The first is the need to cope with the ever-increasing pressures of the computerized age, including civilization’s stresses on our physical, emotional and mental health. The resolution to those pressures is found in the preparatory practices that energize, heal and relax the body as you simultaneously slow down, quiet and release the tensions within your mind.

The second reason is a desire to connect directly and in a deeply personal way to an ever-present source of spirituality that is greater than our limited personality and ego. This source is the spirit or soul, and what the Taoists call “being.” The resolution to this primal need is found in the Taoist meditation practices in which you learn to dissolve and resolve the inner spiritual, emotional and psychic conflicts that prevent your mind and spirit from becoming still. From that place of stillness you come to experience great inner peace.

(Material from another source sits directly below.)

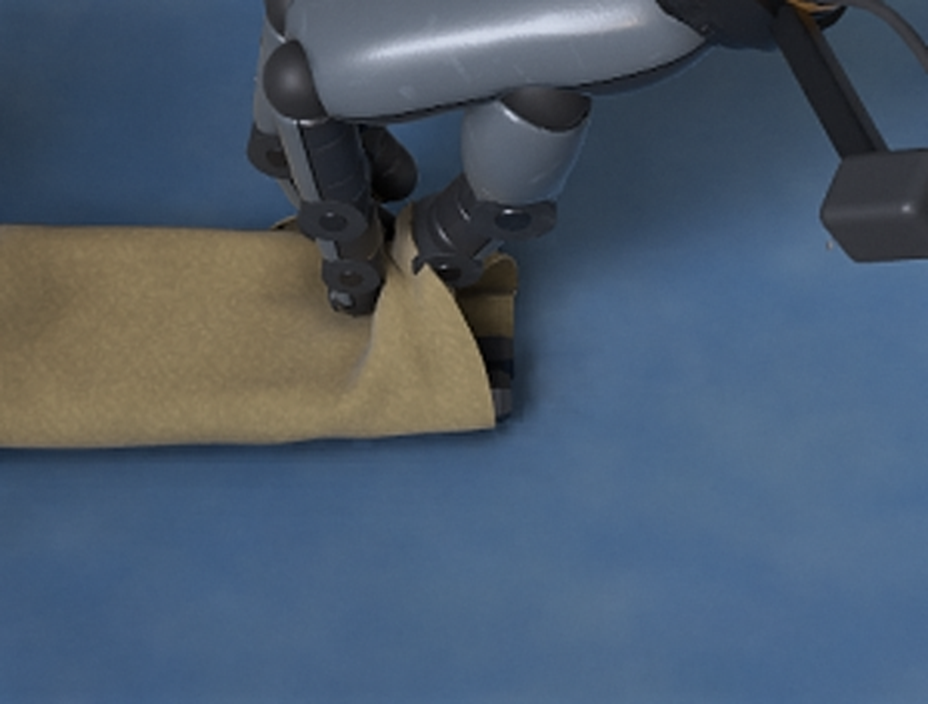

The third reason is the spiritual need to transform your inner world until your individuality directly merges with the unchanging source of the universe, God, spirit, a higher power, universal consciousness and the Tao. The resolution of this need is found in the exceedingly challenging Taoist inner alchemy practices, which ultimately result in enlightenment, union with God or the Buddha mind. This stage of meditation, covered in The Great Stillness, requires an open-ended commitment for as much time as it takes be it years, decades or many lifetimes.

So where do you want to go? It starts with a deep calling within yourself. Do what you can do right now, right this minute. You will only have success with what you can stand to do or that which you grow to love to do. Otherwise meditation—like anything in life—will become little more than a chore rather than part of who you are or can become.